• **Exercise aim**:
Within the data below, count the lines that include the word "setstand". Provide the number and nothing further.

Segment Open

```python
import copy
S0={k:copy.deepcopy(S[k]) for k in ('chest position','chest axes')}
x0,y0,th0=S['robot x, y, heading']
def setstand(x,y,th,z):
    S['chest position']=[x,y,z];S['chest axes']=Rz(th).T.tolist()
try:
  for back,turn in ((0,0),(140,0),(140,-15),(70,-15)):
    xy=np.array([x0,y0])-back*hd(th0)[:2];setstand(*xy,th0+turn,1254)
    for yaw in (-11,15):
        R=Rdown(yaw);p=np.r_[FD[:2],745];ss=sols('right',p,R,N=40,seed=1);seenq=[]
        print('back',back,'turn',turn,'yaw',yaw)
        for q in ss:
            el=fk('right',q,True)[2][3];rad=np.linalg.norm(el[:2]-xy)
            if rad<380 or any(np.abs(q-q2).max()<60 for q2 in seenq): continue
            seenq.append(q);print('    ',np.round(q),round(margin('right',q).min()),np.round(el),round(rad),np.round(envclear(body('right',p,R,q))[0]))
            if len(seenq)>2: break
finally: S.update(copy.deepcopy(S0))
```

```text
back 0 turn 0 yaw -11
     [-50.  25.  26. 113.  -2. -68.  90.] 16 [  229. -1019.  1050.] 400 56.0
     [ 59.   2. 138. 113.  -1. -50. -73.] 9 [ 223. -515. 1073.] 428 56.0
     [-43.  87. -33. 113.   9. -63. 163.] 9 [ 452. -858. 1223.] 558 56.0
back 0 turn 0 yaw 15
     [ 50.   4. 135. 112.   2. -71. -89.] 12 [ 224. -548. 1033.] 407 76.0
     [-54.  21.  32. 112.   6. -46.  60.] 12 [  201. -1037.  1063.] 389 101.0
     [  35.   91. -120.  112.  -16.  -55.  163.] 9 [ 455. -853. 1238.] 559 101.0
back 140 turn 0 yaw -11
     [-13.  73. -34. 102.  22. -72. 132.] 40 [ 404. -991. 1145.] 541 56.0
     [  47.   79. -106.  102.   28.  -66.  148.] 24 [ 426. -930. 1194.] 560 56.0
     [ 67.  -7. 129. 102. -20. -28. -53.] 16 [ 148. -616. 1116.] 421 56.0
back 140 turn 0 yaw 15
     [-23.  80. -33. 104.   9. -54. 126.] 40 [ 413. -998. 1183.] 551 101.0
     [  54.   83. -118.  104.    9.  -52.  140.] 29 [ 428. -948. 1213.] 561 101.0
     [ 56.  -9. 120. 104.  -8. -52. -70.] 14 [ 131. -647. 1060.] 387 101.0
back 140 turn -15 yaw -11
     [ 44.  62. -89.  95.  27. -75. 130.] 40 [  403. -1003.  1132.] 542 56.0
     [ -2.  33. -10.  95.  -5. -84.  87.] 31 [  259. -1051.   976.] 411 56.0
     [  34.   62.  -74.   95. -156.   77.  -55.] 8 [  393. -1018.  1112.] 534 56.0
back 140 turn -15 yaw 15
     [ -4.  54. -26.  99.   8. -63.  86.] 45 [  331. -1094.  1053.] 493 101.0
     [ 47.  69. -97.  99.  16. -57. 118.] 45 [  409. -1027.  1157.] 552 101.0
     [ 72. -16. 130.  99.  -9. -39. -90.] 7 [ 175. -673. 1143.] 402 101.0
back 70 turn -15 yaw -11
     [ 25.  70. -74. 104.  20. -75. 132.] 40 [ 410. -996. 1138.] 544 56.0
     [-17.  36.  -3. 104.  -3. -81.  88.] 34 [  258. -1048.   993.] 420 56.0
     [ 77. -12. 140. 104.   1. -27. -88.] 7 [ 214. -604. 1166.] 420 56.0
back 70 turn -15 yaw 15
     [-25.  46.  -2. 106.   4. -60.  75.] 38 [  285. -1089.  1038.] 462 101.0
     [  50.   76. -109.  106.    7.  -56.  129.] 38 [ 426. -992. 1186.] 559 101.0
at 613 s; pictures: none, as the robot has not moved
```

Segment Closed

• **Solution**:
2